An Interactive Portal

Natural language turns interaction from a keyword lottery into a real-time exchange, where AI can interpret, coach, and draw out skills and personality traits relevant to the role. This makes shortlisting more humane and more accurate — and it can be “always on.”

Instead of submitting a CV to a single vacancy, candidates could enter a live pool where they explore roles, understand career paths, and reveal skills and concerns through the questions they ask.

The cultural shift required is towards exchange, not one-way traffic. A modern HR portal must work both ways: candidates ask questions, companies provide structured AI-mediated answers. Every exchange enriches the assessment. Legal and confidentiality concerns can be managed — not by refusing to say anything meaningful. There is a risk–reward dynamic: invest more in potential candidates and get better hires.

Fluent AI can also repair other long-standing weaknesses. Communication with unsuccessful candidates has long been late, bland, and information-free. Fear of ongoing dialogue with disappointed applicants has justified bureaucratic silence. Yet AI can provide context-rich responses that leave candidates better informed and more willing to stay engaged for a future, more suitable role.
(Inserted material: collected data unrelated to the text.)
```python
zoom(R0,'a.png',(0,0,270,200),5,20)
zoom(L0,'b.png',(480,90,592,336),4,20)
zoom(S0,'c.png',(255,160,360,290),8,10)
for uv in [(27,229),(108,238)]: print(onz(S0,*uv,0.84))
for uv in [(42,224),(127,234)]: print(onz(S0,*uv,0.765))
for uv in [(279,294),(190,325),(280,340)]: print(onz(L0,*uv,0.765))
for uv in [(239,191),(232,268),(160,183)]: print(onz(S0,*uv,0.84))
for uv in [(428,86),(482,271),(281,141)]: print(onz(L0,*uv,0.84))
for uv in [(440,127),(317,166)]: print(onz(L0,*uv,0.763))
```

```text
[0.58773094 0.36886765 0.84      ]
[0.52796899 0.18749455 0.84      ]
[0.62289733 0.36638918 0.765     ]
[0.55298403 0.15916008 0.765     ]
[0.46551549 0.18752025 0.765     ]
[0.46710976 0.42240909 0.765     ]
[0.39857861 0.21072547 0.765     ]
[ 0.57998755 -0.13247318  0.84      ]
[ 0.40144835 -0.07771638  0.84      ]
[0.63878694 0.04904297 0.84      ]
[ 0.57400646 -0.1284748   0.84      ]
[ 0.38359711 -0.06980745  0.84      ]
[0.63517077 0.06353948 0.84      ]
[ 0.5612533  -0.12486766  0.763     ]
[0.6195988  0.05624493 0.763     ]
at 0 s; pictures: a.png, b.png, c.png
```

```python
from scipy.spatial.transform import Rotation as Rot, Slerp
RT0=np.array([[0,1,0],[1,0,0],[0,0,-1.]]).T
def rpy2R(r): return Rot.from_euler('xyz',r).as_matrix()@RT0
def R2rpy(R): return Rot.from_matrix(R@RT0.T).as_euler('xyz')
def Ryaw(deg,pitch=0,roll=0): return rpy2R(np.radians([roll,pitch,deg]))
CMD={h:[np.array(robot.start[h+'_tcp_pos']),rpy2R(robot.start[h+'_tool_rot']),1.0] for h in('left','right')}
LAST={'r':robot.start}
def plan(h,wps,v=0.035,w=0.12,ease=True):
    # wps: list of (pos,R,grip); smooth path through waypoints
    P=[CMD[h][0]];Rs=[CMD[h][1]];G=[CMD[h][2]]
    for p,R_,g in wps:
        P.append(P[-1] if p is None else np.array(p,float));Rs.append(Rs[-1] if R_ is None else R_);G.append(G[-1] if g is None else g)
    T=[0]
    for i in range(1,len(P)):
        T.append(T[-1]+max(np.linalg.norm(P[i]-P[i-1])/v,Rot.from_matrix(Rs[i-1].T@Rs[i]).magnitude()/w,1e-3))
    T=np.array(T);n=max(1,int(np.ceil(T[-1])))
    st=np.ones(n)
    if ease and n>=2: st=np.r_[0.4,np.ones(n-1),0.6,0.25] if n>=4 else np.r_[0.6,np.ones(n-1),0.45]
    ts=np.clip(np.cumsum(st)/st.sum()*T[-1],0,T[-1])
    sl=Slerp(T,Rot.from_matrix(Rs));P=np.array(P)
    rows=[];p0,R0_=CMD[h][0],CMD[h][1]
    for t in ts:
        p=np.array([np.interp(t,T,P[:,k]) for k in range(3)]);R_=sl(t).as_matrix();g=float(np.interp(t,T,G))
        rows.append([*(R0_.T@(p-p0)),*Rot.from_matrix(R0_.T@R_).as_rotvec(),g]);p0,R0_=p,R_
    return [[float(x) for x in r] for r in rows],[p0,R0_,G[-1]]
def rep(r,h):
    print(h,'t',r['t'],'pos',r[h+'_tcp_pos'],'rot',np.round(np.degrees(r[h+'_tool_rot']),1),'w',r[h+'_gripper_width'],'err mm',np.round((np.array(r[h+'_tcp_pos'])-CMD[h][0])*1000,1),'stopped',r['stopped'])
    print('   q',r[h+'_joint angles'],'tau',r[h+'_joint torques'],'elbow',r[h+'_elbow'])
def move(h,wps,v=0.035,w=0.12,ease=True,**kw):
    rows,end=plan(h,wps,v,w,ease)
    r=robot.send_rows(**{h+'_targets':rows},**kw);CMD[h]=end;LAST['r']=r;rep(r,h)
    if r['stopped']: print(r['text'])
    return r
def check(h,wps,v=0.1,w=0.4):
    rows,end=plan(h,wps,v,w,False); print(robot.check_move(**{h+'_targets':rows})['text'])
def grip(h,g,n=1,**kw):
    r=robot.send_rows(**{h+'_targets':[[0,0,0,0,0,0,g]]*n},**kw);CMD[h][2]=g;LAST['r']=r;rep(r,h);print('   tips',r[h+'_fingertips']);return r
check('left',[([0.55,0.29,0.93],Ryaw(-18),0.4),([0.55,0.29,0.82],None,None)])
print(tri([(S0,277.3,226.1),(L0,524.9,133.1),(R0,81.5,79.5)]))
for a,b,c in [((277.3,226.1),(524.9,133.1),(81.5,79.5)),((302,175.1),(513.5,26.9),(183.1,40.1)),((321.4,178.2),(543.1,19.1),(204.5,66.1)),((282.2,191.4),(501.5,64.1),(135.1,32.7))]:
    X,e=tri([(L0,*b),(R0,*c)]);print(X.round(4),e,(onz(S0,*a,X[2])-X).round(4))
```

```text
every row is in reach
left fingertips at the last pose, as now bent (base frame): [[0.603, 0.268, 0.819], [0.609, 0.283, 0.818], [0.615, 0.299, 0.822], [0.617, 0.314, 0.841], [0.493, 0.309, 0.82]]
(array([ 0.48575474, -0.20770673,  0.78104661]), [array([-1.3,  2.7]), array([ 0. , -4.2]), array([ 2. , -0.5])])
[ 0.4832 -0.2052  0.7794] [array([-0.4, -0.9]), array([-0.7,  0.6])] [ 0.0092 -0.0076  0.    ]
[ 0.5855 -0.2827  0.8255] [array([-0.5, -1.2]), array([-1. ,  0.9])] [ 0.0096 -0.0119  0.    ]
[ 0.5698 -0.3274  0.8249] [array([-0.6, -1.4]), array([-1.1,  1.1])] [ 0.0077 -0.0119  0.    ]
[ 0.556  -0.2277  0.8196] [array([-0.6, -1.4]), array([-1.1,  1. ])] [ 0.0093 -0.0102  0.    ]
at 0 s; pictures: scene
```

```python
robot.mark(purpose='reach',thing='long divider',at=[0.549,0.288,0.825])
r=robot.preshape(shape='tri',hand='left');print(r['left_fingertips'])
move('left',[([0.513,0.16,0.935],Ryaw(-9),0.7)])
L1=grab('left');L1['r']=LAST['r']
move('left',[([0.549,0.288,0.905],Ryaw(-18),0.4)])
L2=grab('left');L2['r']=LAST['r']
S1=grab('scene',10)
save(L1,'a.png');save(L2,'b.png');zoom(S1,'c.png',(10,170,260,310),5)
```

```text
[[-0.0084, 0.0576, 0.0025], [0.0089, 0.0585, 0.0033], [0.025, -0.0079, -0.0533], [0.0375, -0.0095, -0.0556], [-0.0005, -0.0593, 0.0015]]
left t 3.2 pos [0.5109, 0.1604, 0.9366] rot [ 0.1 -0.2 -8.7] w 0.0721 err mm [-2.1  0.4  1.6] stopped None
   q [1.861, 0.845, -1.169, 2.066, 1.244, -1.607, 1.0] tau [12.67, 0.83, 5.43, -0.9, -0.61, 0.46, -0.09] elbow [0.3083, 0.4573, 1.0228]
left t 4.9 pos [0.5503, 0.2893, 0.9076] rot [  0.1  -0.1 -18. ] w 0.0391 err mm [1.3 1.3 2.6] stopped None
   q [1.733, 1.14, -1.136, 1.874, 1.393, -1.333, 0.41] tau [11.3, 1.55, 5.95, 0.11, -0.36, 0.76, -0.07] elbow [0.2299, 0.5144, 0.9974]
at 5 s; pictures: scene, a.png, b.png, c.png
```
Bias is another weakness. The complexity of AI has exposed the bias embedded in historical datasets. Instead of hard-coding those distortions through keyword filters, AI can embed bias checks from the start and use interactive exchanges to minimise — ideally eliminate — bias. AI can break bias, not entrench it.

AI is Transformational, Not Incremental

Hiring is only one part of HR, but it is the most visible. Talent identification is essential for successful businesses, and in the unforgiving world of accelerating AI capabilities, HR must step up.

Technology should empower people — candidates and HR professionals alike — not merely automate rejection and communication failures, and then start over for each new hire. The winners in HR won’t be those who automate rejection. They’ll be the companies that reinvent hiring as a dialogue — where AI doesn’t replace human judgment, but amplifies it. Anything less is yesterday’s AI dressed up as tomorrow’s innovation

As AI accelerates, the message is clear: this is not about automation, it is about redesign. Not about less human, more machine — but about machine and human combining interactively to raise both productivity and quality.